The Dam Bursts
In the West Bend case, Klaudia Sekura brought a putative class action against Krishna Schaumburg Tan, a franchisee of a tanning salon, for a technical BIPA violation. The underlying claim involved Ms. Sekura’s assertion that when she registered for membership, Krishna collected her fingerprint for use as a biometric key to allow her access to the facility. Krishna shared the biometric information, the fingerprint, with a third-party vendor without first gaining Sekura’s written consent.
West Bend, Krishna’s insurer, defended Krishna under a reservation of rights and brought a declaratory action seeking to deny coverage. The trial court granted summary judgment in Krishna’s favor, and the Appellate Court of Illinois, First District, affirmed. On appeal, West Bend argued that the BIPA violation did not constitute a personal injury under the policy and also that the policy’s exclusion for violations of statutes governing communications barred coverage.
The court held that the sharing of data constituted a publication and could therefore be considered a personal injury, discussing the definition of the word “publication” in the context of both defamation and privacy claims. The court further reasoned that the policy’s violations-of-statutes exclusion related to the means in which the information was shared, not the BIPA data-sharing violation itself.
West Bend has appealed, but Section leaders believe the decision was correct. “The exclusion in the West Bend policy was very narrow,” notes Elbert. “Newer policy exclusions specifically refer to violations of BIPA, and I expect that to be the standard in the coming year,” she predicts. She also adds that “once carriers pick up a claim, they will add this exclusion for the next policy year.”
Jurisdictional Differences
“Illinois is alone among states with a private cause of action for a technical violation,” observes Grace C. Wen, Boston, MA, member of the Section’s Privacy & Data Security Committee who presented on data privacy and BIPA at the 2020 Section Annual Conference. Other states, such as Arkansas, California, New York, Texas, and Washington, currently regulate the disclosure of biometric information, but the goal is remedial rather than remunerative. For example, in California, the recently enacted California Consumer Privacy Act (CCPA) requires exhaustion of other remedies before bringing litigation. “The CCPA focuses more on gaining consumer consent, confirming the information is correct, and having it deleted if you want,” clarifies Wen.

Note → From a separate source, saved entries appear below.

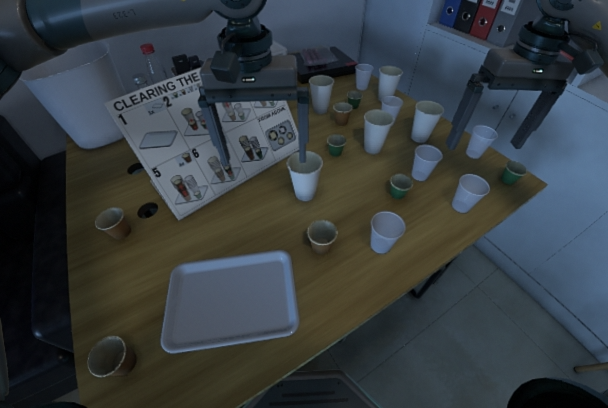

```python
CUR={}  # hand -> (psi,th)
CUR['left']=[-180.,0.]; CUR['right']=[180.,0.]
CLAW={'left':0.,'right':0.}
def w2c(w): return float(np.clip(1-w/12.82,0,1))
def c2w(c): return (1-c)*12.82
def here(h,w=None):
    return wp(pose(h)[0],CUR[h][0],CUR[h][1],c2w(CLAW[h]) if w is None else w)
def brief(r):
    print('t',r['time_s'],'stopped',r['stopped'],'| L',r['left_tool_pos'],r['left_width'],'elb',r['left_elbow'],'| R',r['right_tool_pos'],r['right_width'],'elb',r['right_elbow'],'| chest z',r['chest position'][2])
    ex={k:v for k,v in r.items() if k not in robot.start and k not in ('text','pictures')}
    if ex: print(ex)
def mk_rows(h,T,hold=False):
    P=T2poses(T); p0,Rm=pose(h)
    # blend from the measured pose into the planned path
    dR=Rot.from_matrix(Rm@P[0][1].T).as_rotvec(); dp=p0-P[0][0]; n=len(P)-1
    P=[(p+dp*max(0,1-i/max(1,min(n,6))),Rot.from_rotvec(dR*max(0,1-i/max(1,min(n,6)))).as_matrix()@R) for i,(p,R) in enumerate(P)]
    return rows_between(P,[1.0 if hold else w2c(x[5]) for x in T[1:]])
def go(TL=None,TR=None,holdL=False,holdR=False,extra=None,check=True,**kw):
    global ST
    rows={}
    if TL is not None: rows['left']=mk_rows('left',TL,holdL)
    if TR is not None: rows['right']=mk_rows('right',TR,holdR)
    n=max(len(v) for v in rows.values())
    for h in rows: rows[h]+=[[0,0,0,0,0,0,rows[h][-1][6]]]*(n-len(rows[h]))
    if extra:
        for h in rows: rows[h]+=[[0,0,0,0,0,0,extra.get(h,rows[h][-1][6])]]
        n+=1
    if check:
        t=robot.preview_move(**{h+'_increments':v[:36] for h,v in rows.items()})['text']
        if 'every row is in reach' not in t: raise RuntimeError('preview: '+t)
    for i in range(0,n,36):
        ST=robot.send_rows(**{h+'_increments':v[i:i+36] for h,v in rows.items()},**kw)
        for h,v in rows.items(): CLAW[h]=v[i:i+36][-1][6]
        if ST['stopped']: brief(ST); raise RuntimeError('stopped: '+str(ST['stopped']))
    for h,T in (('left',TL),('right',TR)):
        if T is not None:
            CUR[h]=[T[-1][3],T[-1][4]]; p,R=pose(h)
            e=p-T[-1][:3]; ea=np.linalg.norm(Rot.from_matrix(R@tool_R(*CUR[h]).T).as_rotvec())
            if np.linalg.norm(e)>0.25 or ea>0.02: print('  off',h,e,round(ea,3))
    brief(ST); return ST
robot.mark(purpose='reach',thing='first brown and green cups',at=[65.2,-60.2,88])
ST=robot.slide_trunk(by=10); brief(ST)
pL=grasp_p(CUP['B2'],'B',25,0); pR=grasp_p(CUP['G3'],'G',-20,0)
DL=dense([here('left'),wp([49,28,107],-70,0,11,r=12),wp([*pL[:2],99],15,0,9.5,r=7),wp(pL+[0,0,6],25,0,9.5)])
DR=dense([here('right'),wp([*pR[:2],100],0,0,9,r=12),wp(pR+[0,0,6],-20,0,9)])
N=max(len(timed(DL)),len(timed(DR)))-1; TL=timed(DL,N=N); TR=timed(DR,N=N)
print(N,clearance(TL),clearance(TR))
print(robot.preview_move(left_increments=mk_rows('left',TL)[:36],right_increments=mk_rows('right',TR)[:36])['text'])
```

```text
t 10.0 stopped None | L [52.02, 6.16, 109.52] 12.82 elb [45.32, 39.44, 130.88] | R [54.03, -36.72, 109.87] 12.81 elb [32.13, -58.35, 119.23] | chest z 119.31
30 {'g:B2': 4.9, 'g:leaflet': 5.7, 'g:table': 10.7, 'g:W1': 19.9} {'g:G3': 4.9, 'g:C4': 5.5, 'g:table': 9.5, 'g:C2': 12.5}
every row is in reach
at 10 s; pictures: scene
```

By contrast, BIPA has teeth. Hefty penalties for technical violations—$1,000 for a negligent violation and $5,000 for a reckless or intentional violation—were probably a driving force behind Facebook’s $550 million settlement of class claims for alleged facial recognition privacy violations. “Facebook didn’t have much of a defense,” opines Wen. “All the class had to do was show a technical violation.”
As a result, companies should be aware of the risk and determine whether they have coverage. “Businesses should take data privacy seriously,” advises Wen. “With more personal information available, it is more likely that a private company is going to be subject to litigation for disclosure of the data.”
And be dogged in seeking coverage, counsels Elbert. “Every litigator should look for insurance coverage when their client is sued for BIPA and CCPA violations. Don’t take no for an answer.”